Sunday, July 27, 2014
Breaking with Convention: St Aubyn's Bad News
Few if any have written more powerfully and convincingly about an addicts need for a nearly insane attempts to get a fix than Edward St Aubyn in his novel Bad News, a hellish journey through some of through a NY night as the protagonist, Patrick Melrose, a wealthy, aimless, dissolute young Englishman pursues various narcotics and spends a lot of cash and endures incredible agonies just for the fix and the rush. All that said, I find the novel - the 2nd in the Patrick Melrose series - a disappointment so far in that the entire psychology and mental scope of Patrick involves his pursuit of a high - or of oblivion, or death perhaps.

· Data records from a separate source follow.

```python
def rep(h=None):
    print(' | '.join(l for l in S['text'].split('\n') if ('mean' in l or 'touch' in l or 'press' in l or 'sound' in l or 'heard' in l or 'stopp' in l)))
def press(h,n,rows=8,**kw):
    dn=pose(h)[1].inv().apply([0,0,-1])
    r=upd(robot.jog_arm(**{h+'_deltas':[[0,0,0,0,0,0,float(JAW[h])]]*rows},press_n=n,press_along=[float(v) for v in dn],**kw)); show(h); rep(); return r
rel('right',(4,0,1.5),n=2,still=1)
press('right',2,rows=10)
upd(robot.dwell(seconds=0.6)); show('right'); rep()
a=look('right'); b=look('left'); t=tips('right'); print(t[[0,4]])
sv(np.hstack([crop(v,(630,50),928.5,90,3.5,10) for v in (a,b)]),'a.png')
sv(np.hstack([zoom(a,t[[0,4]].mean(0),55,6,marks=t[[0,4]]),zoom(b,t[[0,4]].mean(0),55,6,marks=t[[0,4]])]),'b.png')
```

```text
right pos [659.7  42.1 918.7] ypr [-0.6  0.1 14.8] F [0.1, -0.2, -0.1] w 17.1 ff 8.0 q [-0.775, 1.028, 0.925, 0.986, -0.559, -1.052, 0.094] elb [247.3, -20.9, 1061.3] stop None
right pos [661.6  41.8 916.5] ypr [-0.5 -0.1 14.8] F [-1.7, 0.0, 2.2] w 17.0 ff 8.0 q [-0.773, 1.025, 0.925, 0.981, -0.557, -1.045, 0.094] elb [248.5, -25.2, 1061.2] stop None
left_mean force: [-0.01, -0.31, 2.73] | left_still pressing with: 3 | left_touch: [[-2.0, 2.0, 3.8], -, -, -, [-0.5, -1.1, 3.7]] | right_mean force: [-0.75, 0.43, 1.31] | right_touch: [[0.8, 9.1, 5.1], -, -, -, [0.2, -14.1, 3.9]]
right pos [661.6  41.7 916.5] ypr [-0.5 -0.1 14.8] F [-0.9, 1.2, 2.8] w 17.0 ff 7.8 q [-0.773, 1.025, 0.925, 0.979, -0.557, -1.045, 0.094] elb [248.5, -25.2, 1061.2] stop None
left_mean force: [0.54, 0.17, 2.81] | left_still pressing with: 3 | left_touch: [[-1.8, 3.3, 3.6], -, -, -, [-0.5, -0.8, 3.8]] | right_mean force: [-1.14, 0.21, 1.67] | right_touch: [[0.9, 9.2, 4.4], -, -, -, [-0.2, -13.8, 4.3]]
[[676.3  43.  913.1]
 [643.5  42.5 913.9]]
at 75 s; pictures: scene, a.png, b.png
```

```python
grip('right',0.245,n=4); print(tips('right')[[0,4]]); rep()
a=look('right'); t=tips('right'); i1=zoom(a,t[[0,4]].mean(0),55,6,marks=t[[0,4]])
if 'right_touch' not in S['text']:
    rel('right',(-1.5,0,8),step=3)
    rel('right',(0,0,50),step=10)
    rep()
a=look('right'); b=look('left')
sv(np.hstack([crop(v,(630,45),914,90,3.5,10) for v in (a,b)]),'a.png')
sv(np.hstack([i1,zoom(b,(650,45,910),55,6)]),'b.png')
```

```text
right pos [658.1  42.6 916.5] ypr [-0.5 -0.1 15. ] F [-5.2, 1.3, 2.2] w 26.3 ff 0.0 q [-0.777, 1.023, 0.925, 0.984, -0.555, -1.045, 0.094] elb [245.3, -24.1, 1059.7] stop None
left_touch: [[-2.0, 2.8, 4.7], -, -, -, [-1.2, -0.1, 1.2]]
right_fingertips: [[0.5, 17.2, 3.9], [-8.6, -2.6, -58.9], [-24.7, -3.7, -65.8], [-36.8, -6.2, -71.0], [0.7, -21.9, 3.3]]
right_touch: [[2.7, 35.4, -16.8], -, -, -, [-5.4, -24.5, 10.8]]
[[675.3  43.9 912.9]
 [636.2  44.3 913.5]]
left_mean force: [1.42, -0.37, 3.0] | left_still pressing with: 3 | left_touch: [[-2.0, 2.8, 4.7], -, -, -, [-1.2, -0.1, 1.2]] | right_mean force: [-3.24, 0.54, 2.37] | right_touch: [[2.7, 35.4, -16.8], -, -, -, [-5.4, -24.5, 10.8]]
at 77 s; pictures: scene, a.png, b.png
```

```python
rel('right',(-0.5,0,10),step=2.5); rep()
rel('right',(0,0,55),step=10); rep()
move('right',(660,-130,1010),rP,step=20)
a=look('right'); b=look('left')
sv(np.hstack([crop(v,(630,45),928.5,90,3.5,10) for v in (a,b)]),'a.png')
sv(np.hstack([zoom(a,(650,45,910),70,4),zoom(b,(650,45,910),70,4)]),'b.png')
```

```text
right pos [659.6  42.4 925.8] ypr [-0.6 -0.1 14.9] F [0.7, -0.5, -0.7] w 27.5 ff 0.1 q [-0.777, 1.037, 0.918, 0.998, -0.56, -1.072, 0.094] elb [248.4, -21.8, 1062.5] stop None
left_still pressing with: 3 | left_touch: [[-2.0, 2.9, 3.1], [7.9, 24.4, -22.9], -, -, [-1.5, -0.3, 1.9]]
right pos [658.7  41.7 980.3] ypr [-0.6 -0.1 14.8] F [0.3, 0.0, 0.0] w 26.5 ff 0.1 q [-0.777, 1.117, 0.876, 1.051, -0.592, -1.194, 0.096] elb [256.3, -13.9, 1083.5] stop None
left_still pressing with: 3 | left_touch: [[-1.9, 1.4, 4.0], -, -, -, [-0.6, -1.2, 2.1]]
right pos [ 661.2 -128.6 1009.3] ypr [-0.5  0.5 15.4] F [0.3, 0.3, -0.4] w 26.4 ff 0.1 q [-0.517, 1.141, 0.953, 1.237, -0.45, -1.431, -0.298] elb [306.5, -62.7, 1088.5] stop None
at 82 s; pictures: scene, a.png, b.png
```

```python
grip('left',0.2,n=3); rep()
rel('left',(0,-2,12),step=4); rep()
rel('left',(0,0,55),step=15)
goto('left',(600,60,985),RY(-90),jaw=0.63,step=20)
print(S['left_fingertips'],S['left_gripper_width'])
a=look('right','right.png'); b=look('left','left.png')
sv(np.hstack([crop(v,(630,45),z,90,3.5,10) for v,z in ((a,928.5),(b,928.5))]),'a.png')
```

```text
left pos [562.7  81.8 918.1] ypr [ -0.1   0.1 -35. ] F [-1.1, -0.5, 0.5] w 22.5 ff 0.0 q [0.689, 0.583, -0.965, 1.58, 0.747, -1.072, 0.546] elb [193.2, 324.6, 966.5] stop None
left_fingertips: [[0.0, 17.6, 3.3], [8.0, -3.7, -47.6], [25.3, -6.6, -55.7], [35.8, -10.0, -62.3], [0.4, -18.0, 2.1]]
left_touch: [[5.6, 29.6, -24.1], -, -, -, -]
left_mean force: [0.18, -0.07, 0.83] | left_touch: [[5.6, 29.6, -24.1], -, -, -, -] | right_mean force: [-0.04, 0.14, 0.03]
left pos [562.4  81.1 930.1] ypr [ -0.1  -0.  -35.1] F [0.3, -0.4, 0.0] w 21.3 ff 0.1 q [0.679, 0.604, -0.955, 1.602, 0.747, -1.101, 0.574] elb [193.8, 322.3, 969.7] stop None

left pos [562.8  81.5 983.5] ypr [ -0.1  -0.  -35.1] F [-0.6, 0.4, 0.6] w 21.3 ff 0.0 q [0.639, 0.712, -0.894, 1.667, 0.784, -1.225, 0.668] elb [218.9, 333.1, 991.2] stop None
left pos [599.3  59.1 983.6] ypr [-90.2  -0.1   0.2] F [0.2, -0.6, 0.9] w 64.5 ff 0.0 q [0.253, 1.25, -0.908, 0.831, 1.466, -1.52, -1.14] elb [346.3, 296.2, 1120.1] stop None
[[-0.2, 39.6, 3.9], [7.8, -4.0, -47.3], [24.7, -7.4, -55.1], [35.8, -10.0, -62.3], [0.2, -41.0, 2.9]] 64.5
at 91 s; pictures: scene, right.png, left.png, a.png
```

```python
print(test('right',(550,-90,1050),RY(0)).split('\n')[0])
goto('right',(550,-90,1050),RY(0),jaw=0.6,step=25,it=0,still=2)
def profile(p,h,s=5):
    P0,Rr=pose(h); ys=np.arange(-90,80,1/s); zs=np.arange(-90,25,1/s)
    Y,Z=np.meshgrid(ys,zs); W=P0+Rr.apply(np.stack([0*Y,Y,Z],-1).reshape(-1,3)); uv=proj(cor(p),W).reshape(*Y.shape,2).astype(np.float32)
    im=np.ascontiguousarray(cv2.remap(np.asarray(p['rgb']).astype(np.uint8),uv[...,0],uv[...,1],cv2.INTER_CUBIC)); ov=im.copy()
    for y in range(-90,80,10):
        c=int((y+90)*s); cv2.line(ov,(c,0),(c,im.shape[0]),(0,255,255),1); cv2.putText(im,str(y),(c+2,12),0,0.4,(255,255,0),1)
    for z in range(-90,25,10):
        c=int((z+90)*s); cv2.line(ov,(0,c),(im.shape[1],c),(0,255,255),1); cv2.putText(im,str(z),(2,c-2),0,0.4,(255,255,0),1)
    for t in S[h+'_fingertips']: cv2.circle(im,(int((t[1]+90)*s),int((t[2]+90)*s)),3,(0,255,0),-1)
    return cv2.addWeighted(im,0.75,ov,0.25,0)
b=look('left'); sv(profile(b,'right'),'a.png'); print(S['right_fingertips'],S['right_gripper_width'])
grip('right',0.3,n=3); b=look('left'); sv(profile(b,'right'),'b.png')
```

Compare with the first volume of the series that set up complex relationships and back stories among the set of characters - with the 5-year-old Patrick as the focal point.I was expecting, and am expecting, to see more about the forces that shape his mind and his life - and we see and understand almost none of that here. (He's in NYC to attend to the details following his hated father's sudden death - but other than few vitriolic expressions of his hatred for his father he might as well be anywhere, at any time.) Surprisingly, the standard tropes of British coming-of-age novels are completed elided in this series: we know nothing about Patrick's teenage years (in "public" school, presumably) not about his college years or choice or lack of choice of career - 12 vital years entirely omitted from the scope of the series of novels - not sure why except perhaps it's St Aubyn's attempt to break w/ convention.